The radiomics approach's light gradient boosting model gave 68.9% accuracy, 30.7% sensitivity, 89.5% specificity, and 0.63 AUROC. The CNN method achieved an AUROC of 0.58 over 20 epochs.

CONCLUSION

Radiomics outperformed CNN by 0.05 in terms of AUROC. This may be due to the more straightforward interpretability and clinical relevance of predefined radiomics features compared with the complex, abstract features learned by CNNs.

摘要

目的

多年来,2型糖尿病(T2DM)的患病率一直在稳步上升。
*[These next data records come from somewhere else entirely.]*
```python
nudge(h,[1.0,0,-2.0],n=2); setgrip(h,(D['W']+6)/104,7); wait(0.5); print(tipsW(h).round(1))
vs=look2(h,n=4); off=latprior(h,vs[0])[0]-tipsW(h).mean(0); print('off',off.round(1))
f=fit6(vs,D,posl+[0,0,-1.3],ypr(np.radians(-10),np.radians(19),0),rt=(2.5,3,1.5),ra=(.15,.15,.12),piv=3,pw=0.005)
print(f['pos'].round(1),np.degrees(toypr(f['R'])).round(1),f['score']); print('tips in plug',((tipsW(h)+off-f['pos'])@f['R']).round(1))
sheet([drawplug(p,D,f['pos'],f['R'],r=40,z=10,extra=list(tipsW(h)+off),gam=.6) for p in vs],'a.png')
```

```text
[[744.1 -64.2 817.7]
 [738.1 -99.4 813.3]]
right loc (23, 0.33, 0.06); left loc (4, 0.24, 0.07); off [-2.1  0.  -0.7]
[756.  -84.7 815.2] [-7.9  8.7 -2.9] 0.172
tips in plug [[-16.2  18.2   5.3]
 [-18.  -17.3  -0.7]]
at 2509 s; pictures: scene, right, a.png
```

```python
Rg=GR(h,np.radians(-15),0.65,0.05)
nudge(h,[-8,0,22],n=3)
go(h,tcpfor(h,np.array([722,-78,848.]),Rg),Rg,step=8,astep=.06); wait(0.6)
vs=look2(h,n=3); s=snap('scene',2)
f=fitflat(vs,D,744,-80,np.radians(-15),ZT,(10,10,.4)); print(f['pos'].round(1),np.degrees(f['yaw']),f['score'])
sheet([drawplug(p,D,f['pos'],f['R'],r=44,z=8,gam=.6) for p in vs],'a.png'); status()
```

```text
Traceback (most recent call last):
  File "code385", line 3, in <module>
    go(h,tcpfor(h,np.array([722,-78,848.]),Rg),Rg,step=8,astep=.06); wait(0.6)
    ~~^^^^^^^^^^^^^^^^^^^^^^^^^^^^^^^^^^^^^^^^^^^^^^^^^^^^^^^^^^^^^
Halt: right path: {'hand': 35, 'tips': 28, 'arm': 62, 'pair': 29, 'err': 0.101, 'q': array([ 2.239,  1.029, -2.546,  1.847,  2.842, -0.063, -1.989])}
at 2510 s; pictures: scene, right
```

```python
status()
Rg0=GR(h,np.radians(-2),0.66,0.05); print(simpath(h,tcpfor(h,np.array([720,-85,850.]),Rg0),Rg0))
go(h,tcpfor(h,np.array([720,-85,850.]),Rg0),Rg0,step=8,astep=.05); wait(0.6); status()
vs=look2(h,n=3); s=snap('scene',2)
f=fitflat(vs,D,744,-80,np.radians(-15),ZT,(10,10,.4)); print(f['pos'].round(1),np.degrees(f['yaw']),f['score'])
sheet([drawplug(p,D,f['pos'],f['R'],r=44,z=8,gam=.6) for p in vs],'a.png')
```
我们旨在使用两种不同方法,通过乳房X光图像预测5年内T2DM的发生情况,并比较它们的性能。

方法

我们使用两种不同方法检查了312个样本,包括110个阳性病例(5年后发展为T2DM)和202个阴性病例(未发展为T2DM)。在第一种基于放射组学的方法中,我们利用了放射组学特征和机器学习(ML)算法。选择整个乳房区域作为提取放射组学特征的感兴趣区域。然后,创建一个二元乳房图像,从中提取668个特征,并使用各种ML算法进行分析。在第二种方法中,将具有修改后的ResNet架构和各种内核大小的复杂卷积神经网络(CNN)应用于原始乳房X光图像以进行预测任务。对A部分和B部分都进行了嵌套分层五折交叉验证,以计算准确率、灵敏度、特异性和受试者工作特征曲线下面积(AUROC)。还进行了超参数调整,以提高模型的性能和可靠性。

结果

放射组学方法的轻梯度提升模型的准确率为68.9%,灵敏度为30.7%,特异性为89.5%,AUROC为0.63。CNN方法在20个轮次中的AUROC为0.58。

结论

在AUROC方面,放射组学比CNN高出0.05。这可能是因为与CNN学习的复杂抽象特征相比,预定义放射组学特征的解释性更直接且与临床相关性更强。